Wednesday, July 20, 2016

Stormy Musings

Things have slowed wayyyy down after a crazy few weeks. I was traveling quite a bit at the beginning of the summer (home, conferences, visiting friends) then my mom was in town for a week for the 4th, I taught a class for a month (five hours a day, four days a week....BRUTAL) which just ended. Now I'm just finishing up grading final papers, and my advisor is out of town for the next two weeks which means FREEDOM.

The weather in College City abso-fucking-lutely sucks and I'm so over it. Weeks and weeks of brutal heat, plus almost daily rain/thunderstorms, plus out-of-this-world humidity = cranky Kaylee. Is it too much to ask for a moderately temperate climate, Midwest? Is it?!? Holy Jesus literally as I've been sitting here writing this, another thunderstorm just rolled in. GET ME OUT.

Otherwise, I suppose the biggest news from the past week is that I got a haircut (I LEAD A VERY EXCITING LIFE). My hair was sooooo long, like almost to my waist.
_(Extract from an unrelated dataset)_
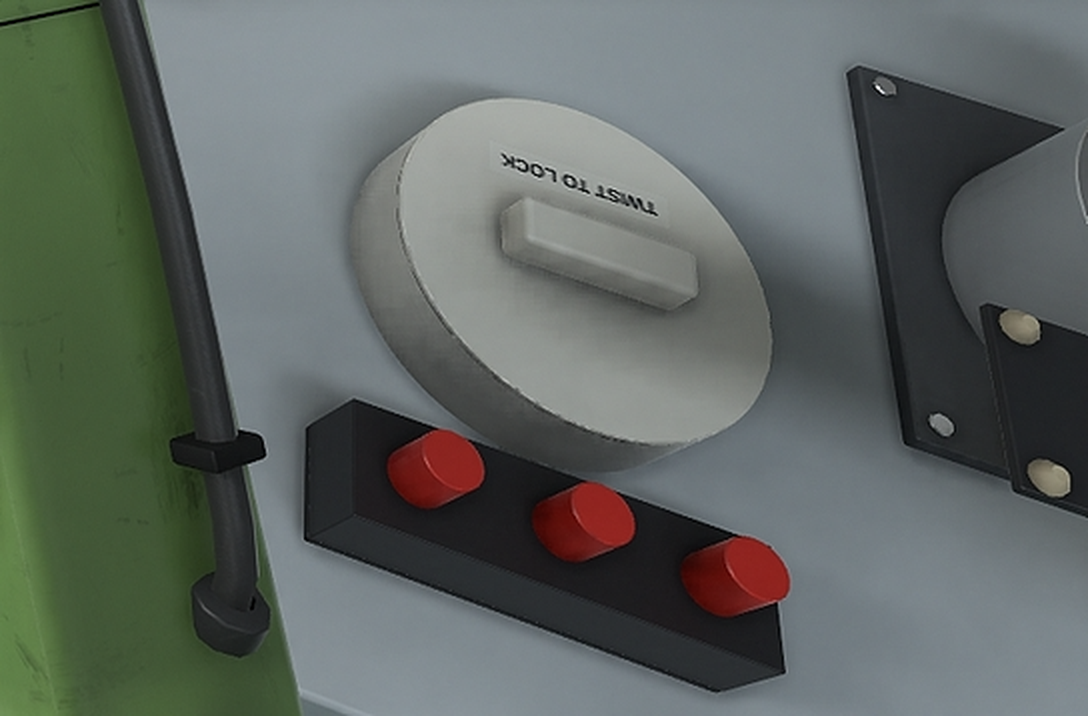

I got four inches cut off, but of course my hair was so long to begin with that it's almost not even noticeable. I've been growing my hair out for about three years now with only periodic trims, so this was a semi milestone. Even though it doesn't really look all that different.
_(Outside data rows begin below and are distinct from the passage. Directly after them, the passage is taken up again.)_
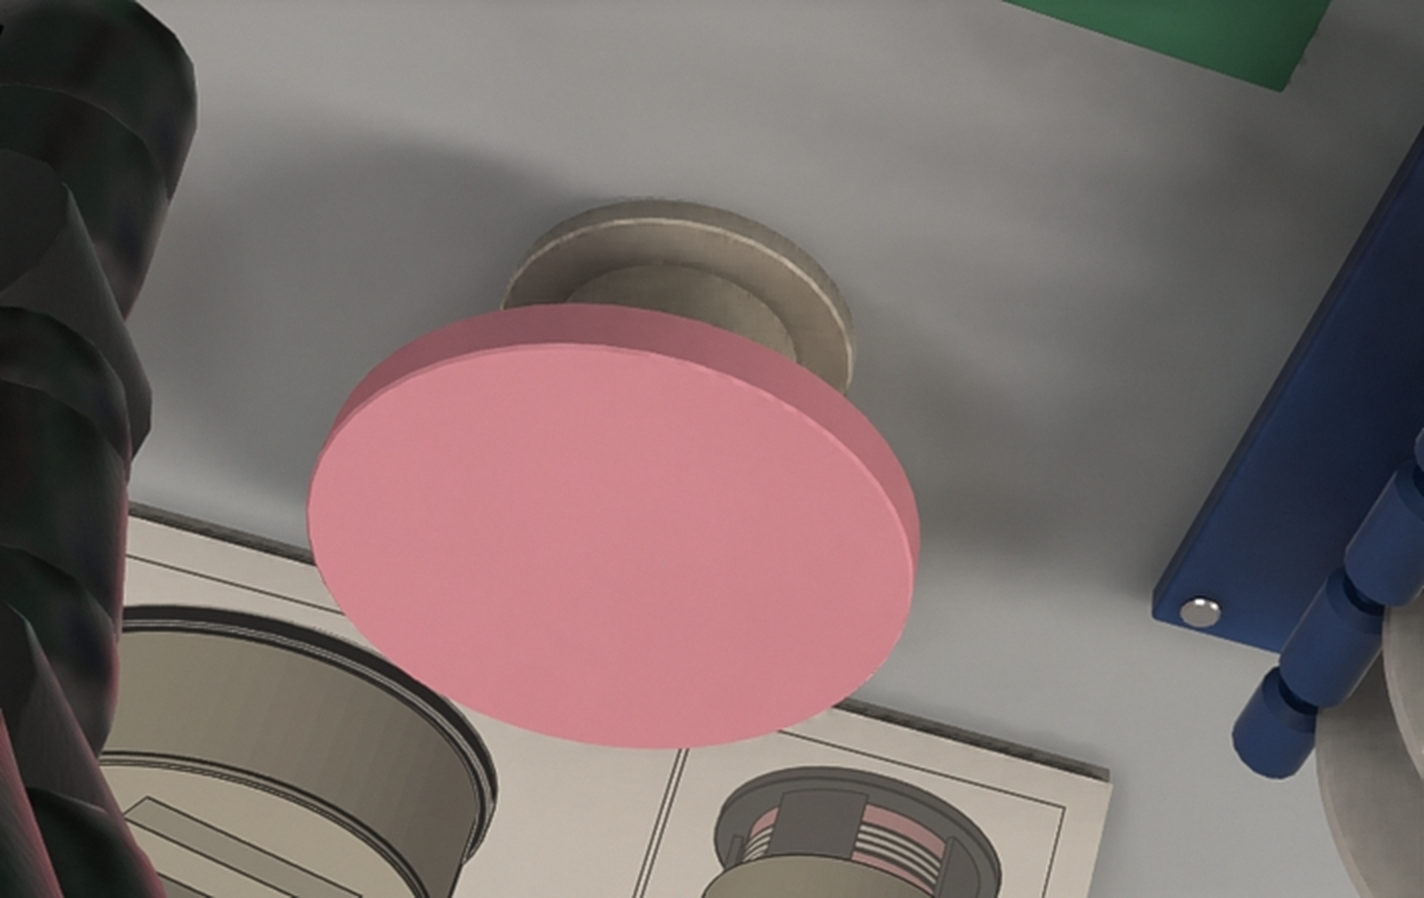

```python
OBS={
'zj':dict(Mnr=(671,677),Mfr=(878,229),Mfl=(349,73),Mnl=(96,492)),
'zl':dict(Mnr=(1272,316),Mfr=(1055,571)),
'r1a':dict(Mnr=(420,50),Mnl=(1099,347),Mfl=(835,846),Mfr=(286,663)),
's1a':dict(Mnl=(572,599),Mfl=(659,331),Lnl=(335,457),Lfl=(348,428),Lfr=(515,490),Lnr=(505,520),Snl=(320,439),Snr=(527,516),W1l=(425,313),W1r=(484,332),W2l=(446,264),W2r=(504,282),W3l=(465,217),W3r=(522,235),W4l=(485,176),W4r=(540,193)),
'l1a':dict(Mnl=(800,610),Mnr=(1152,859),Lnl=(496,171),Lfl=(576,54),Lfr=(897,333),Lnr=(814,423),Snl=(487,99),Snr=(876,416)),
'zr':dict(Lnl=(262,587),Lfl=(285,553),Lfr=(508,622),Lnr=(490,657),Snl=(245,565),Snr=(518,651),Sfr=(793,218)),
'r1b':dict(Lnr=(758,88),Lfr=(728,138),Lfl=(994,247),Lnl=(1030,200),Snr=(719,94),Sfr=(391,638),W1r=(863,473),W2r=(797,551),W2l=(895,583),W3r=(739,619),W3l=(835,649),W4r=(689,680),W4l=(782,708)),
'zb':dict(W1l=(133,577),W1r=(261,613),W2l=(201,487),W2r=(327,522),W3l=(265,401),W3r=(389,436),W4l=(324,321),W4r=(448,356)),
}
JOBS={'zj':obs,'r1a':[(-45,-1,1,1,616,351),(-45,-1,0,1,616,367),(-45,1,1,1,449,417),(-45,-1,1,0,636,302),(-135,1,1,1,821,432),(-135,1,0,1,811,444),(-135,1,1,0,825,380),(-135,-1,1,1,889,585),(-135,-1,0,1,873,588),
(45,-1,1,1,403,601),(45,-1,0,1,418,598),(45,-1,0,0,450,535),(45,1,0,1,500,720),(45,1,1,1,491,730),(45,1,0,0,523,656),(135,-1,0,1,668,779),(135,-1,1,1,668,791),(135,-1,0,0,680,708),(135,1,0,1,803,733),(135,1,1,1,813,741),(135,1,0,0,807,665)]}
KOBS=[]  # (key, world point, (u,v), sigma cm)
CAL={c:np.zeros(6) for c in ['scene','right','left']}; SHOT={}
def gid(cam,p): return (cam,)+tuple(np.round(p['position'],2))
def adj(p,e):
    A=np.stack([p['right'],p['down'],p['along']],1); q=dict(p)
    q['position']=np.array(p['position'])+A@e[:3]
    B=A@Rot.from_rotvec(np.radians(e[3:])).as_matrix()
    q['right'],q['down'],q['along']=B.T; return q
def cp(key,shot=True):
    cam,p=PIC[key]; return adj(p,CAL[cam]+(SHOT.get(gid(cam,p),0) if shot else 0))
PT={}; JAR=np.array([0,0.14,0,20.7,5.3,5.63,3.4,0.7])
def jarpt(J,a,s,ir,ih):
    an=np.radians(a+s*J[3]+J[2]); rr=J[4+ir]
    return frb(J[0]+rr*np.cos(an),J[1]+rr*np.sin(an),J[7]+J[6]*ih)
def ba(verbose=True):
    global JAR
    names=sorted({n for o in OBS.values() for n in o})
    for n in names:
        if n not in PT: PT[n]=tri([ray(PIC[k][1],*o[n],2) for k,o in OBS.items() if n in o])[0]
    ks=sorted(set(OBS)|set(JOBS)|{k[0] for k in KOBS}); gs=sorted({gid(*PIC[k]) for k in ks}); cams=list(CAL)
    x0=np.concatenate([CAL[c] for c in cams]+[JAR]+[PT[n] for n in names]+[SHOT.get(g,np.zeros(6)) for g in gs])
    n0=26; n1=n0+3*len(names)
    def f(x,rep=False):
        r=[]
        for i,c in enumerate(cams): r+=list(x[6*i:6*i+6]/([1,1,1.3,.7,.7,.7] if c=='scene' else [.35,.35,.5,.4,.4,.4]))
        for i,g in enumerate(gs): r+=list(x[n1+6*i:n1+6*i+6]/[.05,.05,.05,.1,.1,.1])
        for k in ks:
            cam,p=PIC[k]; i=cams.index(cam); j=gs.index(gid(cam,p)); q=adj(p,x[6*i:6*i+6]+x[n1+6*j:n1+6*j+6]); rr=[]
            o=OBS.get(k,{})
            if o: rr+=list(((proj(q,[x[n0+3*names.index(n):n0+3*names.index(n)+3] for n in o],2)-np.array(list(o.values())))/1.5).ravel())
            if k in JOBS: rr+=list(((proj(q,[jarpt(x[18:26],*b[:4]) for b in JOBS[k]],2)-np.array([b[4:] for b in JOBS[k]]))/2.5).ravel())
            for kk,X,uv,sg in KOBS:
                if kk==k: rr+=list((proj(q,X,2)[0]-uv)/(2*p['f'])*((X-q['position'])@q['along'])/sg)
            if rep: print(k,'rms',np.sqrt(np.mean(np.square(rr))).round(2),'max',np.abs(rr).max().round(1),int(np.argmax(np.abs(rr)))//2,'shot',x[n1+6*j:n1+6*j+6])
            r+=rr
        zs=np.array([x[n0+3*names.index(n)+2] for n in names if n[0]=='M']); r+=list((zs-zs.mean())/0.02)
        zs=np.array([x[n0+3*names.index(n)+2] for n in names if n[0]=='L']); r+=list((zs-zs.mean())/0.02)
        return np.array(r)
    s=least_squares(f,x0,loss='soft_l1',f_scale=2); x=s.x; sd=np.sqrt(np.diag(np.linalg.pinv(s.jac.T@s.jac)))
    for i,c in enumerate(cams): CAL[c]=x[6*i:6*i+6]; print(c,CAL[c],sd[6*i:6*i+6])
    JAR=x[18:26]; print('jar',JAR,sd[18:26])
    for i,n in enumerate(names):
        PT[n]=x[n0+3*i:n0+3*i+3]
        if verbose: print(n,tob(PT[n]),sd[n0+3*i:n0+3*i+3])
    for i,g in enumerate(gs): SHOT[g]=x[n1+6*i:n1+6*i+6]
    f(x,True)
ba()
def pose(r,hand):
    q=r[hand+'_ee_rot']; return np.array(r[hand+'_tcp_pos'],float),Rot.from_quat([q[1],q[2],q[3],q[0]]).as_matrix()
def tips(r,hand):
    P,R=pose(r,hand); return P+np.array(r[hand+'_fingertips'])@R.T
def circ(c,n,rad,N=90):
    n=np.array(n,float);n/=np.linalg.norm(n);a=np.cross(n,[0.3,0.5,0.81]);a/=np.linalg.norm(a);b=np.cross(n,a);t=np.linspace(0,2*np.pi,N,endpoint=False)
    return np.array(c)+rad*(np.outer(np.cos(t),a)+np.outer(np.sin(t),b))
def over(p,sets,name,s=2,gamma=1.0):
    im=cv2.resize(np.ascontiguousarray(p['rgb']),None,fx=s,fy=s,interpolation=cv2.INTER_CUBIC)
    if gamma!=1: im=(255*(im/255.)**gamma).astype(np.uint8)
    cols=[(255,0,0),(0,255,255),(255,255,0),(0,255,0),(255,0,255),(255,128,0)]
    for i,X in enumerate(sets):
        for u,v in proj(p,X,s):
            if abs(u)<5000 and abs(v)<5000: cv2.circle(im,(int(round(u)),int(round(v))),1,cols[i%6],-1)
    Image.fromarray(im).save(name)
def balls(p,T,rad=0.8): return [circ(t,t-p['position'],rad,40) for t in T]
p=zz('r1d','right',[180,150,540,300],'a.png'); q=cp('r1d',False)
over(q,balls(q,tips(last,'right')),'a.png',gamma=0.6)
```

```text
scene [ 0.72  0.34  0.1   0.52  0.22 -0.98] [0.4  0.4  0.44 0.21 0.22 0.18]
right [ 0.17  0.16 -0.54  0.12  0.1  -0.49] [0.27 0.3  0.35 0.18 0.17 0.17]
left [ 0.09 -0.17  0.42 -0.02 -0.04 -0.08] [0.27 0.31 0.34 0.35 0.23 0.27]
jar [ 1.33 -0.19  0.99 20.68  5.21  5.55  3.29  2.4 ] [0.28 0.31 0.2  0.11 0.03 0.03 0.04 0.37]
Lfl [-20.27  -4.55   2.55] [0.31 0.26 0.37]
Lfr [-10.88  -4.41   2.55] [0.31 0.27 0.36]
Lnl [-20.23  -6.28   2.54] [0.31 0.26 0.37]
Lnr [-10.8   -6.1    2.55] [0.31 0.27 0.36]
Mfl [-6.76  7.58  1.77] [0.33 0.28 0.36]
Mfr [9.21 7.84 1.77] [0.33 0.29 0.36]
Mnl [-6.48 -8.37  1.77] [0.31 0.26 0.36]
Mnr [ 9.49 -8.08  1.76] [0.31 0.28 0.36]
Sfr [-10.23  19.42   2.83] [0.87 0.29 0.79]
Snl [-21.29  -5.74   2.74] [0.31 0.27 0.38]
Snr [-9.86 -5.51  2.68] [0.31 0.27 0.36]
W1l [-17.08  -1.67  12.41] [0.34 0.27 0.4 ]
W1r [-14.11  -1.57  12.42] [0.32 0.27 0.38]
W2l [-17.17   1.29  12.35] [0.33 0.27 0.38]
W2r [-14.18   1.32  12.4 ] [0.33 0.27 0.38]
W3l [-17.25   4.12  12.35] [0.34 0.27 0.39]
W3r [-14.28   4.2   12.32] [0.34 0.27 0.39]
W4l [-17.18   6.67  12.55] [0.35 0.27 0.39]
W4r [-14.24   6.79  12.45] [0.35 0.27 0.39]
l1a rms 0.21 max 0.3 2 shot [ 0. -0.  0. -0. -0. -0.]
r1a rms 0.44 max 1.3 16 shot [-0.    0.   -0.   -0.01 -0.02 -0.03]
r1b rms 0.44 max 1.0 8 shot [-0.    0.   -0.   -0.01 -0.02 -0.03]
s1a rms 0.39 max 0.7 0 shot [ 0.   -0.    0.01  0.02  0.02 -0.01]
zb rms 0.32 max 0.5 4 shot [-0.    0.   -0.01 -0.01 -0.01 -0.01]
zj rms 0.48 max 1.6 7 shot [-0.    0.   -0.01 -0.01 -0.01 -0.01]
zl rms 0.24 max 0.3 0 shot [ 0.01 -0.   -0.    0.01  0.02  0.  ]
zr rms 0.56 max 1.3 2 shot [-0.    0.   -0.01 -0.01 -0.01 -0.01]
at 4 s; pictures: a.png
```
Each of these could probably be its own post, but as you can tell from my recent blogging habits, it would probably be overly ambitious of me to attempt that. So here are a few developments:

- I'm in a fight with my best friend. But...she doesn't know we're in a fight. In other words, I'm super annoyed with her for reasons that are too specific and complicated and longstanding to explain here, but haven't talked with her about it. So I'm stewing silently and being passive aggressive and distant. #maturity

- I'm having lots of insecurities about academic/professional/career stuff. This summer has been hard because I'm working on lots of random stuff for my advisor without any sense of compelling purpose. I'm not loving any of the projects I'm on right now, which has me feeling very ambivalent and half-hearted about my work. Plus I've gotten TWO manuscripts rejected by journals in the past month, and my self-confidence has taken a serious hit. I've been thinking about what it means to be in this field, fighting for publication and funding and tenure for the next decade at least, and questioning whether my present career/life plans are right for me.

- I joined OKCupid. God help us all.